My dad came by last night to drop off some money for school, go figure chris and my dad would be able to sit in a room by themselves after we break up a million times. I think my dad just stopped caring if we are together or broken up because he knows chris is here to stay weather we are together or not. Landon is what brings all of us together. 


I wish he was still mine. He was texting someone while i was in the room, we were talking and then he picked up his phone to text someone right there. either to make me jealous or because he is talking to his new GF. IDK 
But all i got out of it was a huge knot in my stomach and nothing left to say. Now i dont have the appetite that i had for subway :/ 
Why does it have to be this way? Why did i have to do what i did? and why does he just not care? 
He said he did, when he saw that i was happy. I think he just wanted to make me feel like shit because he doesnt think that i deserve to be happy and i was going to be, so he threw a curve ball and broke that. Now im miserable and the only reason he is, is because im still here. I dont think he gave as big a shit as he said or thought he did. I think he just wanted to get his anger out, and now he's perfectly fine! 

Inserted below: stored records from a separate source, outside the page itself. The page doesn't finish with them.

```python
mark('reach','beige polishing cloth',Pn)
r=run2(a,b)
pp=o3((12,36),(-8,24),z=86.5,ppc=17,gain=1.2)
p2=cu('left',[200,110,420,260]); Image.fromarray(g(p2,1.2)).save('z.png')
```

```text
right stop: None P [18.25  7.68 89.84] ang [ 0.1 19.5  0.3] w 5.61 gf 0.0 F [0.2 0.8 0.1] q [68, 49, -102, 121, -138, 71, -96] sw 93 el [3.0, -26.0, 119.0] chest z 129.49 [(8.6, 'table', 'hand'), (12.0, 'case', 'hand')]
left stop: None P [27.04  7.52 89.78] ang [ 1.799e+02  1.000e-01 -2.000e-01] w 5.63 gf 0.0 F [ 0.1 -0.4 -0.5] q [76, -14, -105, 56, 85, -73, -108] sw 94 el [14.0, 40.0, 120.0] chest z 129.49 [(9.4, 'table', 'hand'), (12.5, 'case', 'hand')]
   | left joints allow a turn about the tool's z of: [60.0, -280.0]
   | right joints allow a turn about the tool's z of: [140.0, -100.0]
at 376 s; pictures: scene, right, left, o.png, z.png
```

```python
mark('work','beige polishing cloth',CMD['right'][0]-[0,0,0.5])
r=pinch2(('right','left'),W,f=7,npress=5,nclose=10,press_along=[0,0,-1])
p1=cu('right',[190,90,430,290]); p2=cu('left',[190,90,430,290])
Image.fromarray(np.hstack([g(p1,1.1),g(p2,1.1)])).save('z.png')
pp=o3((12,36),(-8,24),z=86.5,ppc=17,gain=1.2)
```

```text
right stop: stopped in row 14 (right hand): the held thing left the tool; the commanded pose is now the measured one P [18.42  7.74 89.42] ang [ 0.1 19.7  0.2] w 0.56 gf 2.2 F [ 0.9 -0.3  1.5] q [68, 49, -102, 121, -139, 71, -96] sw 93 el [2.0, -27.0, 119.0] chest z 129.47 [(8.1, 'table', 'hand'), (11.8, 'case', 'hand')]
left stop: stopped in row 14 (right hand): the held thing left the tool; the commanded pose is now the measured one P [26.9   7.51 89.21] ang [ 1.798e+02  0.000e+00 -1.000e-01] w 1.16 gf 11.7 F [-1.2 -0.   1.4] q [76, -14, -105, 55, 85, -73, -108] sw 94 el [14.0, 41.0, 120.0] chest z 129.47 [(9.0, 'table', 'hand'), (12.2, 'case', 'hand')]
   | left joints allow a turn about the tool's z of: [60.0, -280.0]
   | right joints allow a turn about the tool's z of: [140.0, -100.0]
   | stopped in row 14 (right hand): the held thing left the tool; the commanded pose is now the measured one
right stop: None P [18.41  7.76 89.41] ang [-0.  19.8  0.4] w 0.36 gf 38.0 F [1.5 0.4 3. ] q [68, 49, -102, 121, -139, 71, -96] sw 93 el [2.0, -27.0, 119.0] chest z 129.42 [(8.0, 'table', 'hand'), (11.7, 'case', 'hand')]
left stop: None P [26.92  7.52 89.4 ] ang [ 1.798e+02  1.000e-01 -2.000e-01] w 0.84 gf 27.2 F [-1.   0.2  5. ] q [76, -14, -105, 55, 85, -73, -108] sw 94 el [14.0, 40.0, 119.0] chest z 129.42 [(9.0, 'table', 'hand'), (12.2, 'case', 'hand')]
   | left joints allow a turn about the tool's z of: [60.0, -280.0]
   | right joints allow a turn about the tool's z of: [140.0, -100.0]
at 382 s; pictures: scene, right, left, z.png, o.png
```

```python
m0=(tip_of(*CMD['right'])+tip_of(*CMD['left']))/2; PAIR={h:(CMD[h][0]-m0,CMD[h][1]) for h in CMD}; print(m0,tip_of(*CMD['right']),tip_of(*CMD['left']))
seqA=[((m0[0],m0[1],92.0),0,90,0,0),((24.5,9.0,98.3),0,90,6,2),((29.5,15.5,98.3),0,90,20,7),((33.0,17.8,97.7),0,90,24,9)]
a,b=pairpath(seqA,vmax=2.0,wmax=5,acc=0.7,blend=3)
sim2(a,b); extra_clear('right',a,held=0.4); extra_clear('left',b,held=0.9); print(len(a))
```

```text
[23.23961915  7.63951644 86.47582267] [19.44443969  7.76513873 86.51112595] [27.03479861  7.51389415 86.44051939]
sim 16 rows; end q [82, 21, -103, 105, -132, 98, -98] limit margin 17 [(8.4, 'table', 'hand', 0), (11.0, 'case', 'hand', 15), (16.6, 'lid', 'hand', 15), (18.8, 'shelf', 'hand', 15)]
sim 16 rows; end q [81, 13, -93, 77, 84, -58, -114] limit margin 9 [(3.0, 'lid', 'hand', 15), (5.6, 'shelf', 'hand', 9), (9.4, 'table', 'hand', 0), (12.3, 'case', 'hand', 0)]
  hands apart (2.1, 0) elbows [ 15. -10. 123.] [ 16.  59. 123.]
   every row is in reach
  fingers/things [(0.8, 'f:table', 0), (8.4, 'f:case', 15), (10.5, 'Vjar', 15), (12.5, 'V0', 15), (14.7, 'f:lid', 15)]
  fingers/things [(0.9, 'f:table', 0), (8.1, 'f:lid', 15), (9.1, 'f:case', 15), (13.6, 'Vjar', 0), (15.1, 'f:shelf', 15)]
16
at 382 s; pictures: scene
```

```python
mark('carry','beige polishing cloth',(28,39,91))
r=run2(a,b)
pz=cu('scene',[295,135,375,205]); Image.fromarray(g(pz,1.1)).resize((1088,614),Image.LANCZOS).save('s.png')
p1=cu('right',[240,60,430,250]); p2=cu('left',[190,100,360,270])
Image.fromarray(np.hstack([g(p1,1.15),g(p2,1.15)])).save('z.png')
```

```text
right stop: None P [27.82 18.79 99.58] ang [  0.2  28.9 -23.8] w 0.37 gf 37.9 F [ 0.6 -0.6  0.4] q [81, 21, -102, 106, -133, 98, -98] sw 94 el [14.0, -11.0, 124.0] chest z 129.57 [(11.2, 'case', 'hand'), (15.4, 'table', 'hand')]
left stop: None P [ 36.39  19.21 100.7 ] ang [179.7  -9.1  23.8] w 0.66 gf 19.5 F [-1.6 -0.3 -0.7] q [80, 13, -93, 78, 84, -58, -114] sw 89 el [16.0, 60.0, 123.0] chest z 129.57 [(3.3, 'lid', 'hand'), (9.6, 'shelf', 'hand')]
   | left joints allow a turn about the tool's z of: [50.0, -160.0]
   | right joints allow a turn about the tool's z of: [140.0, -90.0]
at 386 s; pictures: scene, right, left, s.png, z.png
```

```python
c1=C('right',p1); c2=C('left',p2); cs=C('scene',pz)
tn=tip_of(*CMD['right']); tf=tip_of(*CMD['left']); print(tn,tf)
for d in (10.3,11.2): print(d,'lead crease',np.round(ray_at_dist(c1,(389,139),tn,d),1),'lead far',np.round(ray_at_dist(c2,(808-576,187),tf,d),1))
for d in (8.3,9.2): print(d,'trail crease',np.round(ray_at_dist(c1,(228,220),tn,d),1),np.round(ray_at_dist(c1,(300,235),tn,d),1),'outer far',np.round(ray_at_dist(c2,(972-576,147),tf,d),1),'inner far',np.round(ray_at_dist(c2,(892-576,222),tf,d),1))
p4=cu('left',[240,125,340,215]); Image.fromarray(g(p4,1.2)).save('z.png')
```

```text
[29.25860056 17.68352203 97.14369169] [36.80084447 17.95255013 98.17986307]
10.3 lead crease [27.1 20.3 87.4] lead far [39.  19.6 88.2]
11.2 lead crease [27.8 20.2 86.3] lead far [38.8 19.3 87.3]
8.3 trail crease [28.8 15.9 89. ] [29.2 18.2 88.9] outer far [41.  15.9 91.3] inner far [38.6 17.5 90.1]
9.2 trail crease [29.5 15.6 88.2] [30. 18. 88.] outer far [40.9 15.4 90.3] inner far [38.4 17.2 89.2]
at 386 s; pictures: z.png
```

but i cant complain to much, at least he is letting me live here. Thats more than most guys would do. But i dont know if i can just stick around and watch him move on with other girls. Talk about disrespect to the max! I would never start talking to or dating someone while i was living with him even secretly just out of respect for what we did have. 
Any who, i thought about this yesterday, if he has, or does sleep with ANYONE  and think we are getting back together he is out his fucking mind. Im not doing that shit again! You cant just go sleep around whenever you want and expect your ex to take you back becuase she's your settle down girl. Fuck that! I am no ones bitch, rebound, last resort, or put her on the back burner. I hate this, Thinking about what might happen during this breakup that will affect our future. 
I was better off mad and not giving a fuck, than now. Now that he made me feel like shit for him, and suffer through what ive done. When i blamed him being mad was what got me through the day! Now that i am not mad at him, i feel sorry for him, and it gives me no strength. 
Guess ill have to find it within. God give me strength to move on, get through school, and be on my own for good. I just want to be independent and not need or want anyone. I should be able to be happy with just me and my son. 
Goals for the next two years:
Get through school
Get my own place, phone, insurance, car... 
Get settled in my job
Live life with as little chris as i can get. 
1st and always, TAKE CARE OF THIS BEAUTIFUL BOY THAT I HAVE!